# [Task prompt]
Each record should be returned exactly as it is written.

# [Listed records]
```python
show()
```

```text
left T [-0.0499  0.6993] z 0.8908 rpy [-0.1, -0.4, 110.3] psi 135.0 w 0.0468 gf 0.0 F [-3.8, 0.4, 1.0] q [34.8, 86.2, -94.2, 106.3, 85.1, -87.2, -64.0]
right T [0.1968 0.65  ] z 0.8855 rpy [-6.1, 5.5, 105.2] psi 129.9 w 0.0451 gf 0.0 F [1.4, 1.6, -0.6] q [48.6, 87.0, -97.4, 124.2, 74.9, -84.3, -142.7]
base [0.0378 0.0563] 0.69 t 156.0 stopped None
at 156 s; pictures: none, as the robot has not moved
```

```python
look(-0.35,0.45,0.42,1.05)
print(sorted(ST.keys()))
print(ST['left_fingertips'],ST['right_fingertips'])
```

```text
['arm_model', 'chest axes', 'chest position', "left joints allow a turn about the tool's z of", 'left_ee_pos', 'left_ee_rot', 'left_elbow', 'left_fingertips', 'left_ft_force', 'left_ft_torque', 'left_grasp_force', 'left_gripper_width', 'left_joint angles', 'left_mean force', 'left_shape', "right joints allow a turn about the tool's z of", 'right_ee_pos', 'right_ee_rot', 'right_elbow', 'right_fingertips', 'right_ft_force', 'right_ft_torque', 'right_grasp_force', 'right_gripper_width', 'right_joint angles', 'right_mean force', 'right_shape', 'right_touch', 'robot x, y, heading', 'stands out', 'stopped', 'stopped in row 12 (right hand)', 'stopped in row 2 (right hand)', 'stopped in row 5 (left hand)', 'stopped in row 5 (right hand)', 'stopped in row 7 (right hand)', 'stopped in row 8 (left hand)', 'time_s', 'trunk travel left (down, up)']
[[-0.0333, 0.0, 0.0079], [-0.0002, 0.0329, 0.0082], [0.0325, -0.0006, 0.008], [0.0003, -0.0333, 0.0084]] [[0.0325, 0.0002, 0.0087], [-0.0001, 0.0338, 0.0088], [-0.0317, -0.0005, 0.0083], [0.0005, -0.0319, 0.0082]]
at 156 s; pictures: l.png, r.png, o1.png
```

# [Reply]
```python
show()
```

```text
left T [-0.0499  0.6993] z 0.8908 rpy [-0.1, -0.4, 110.3] psi 135.0 w 0.0468 gf 0.0 F [-3.8, 0.4, 1.0] q [34.8, 86.2, -94.2, 106.3, 85.1, -87.2, -64.0]
right T [0.1968 0.65  ] z 0.8855 rpy [-6.1, 5.5, 105.2] psi 129.9 w 0.0451 gf 0.0 F [1.4, 1.6, -0.6] q [48.6, 87.0, -97.4, 124.2, 74.9, -84.3, -142.7]
base [0.0378 0.0563] 0.69 t 156.0 stopped None
at 156 s; pictures: none, as the robot has not moved
```

```python
look(-0.35,0.45,0.42,1.05)
print(sorted(ST.keys()))
print(ST['left_fingertips'],ST['right_fingertips'])
```

```text
['arm_model', 'chest axes', 'chest position', "left joints allow a turn about the tool's z of", 'left_ee_pos', 'left_ee_rot', 'left_elbow', 'left_fingertips', 'left_ft_force', 'left_ft_torque', 'left_grasp_force', 'left_gripper_width', 'left_joint angles', 'left_mean force', 'left_shape', "right joints allow a turn about the tool's z of", 'right_ee_pos', 'right_ee_rot', 'right_elbow', 'right_fingertips', 'right_ft_force', 'right_ft_torque', 'right_grasp_force', 'right_gripper_width', 'right_joint angles', 'right_mean force', 'right_shape', 'right_touch', 'robot x, y, heading', 'stands out', 'stopped', 'stopped in row 12 (right hand)', 'stopped in row 2 (right hand)', 'stopped in row 5 (left hand)', 'stopped in row 5 (right hand)', 'stopped in row 7 (right hand)', 'stopped in row 8 (left hand)', 'time_s', 'trunk travel left (down, up)']
[[-0.0333, 0.0, 0.0079], [-0.0002, 0.0329, 0.0082], [0.0325, -0.0006, 0.008], [0.0003, -0.0333, 0.0084]] [[0.0325, 0.0002, 0.0087], [-0.0001, 0.0338, 0.0088], [-0.0317, -0.0005, 0.0083], [0.0005, -0.0319, 0.0082]]
at 156 s; pictures: l.png, r.png, o1.png
```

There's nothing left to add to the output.